La Verde Mano is a soft candlelit restaurant nestled on a quiet street in Charlottenberg. It's a prime spot to bump into celebrity vegetarians stopping over in Berlin. The menu boasts both warm vegan dishes and gourmet raw cuisine. Recognizing the demand for high-quality vegan food, some of La Mano Verde's chefs have even branched out to open their own restaurants, like Viasko in the Kreuzberg district and Lucky Leek in Prenzlauerberg.
Lately, it seems like you have to work hard to avoid the vegan scene. While out for a run the other day, I passed right by the grand opening of a new restaurant in my neighborhood called Veganz and while looking for a good Sunday breakfast deal, I walked into Morgenrot - a cafe that serves only a vegan/vegetarian brunch. Sitting among my progressive peers, I thoroughly enjoyed a good helping of tofu scrambled "eggs," hummus, pinto bean salad, homemade peanut butter and vegan coco-puffs.
According to the online vegetarian guide Happycow, there are 56 establishments in Berlin that are completely or mostly vegetarian and vegan. The Berlin Vegan website lists 39 restaurants in the city and provides a guide for backpackers looking to grab an animal-friendly bite.
Now, Berlin wasn't coined "a vegan heaven" by PETA (People for the Ethical Treatment of Animals) just because it has some restaurants; the city is booming with activism as well.
The vegetarian summer festival held at Alexanderplatz in July is a day-long event with speeches on animal rights, songs about veganism, cooking demonstrations and dozens of booths sporting cruelty-free products and foods. The festival comes just a month after Berlin's veggie parade, which starts at Alexanderplatz and ends at the Brandenburg Gate, with some participants even dressed up as the very animals so many people like to eat. And, in order to come up with more ways to "veganize" the public, there is a monthly meeting for Berlin activists, with dinner at a different vegan restaurant each time.
But, while these activists may love animals, they don't necessarily all love each other. Attila's goal is to make the vegan movement mainstream, encouraging a change of lifestyle without completely changing one's life. He doesn't necessarily promote leather-free clothes or shoes and has clashed more than once with Berlin's more extreme activists.

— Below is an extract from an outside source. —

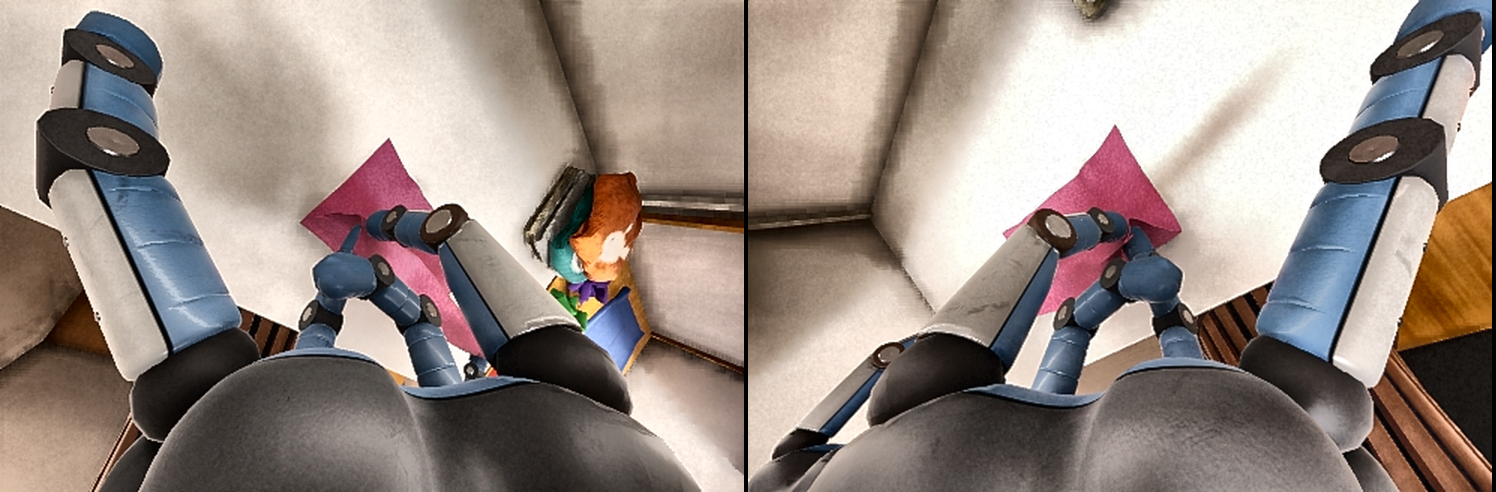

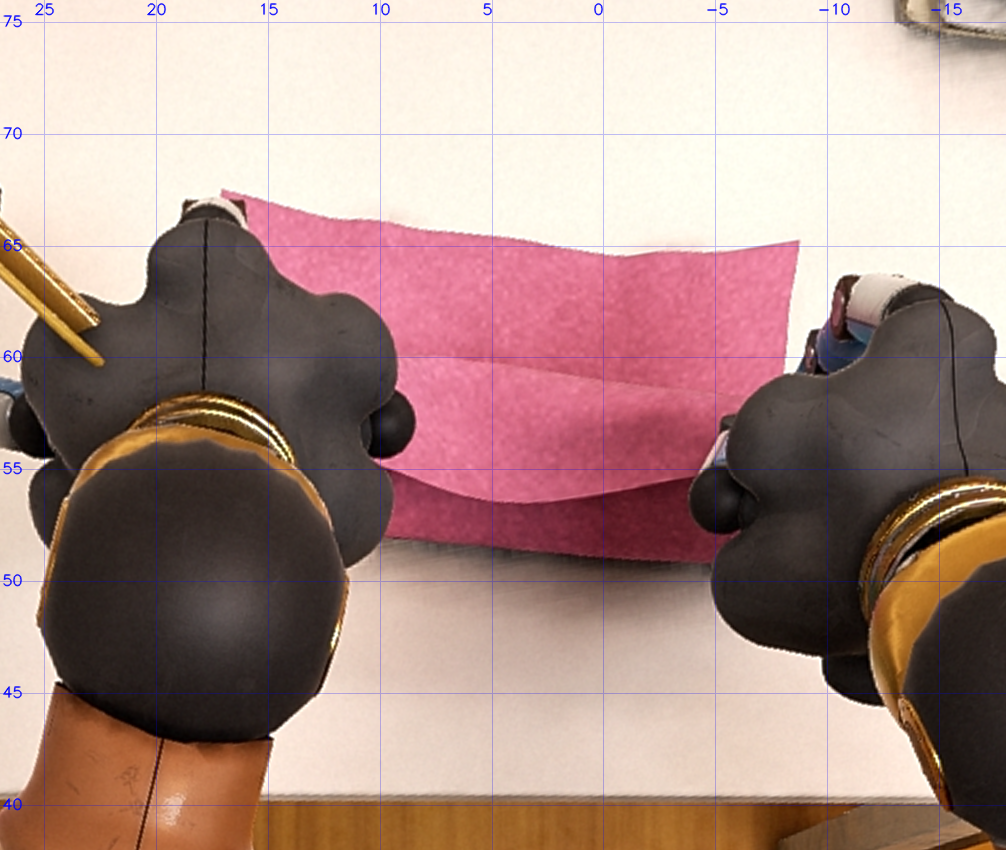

"There are a lot of people who take it too far," he told me. "I mean, when I ate meat and saw people in animal costumes chanting, 'Meat is murder,' it didn't change my way of thinking. A lot of people still think vegans are nuts and that is part of the reason."
But, in Berlin, veganism doesn't even seem to be a fringe lifestyle anymore - which might actually do the movement more harm than good in this eclectic, alternative-lifestyle-loving city. Even diehard hamburger joints now offer at least one veggie burger on their menu and Berlin is also home to Umusan, the world's first (according to the company) high-end vegan fashion label.
While Berliners may be more likely to opt for the animal costumes over cost-inflated clothing, it is just one more sign of the city's meat-free transformation.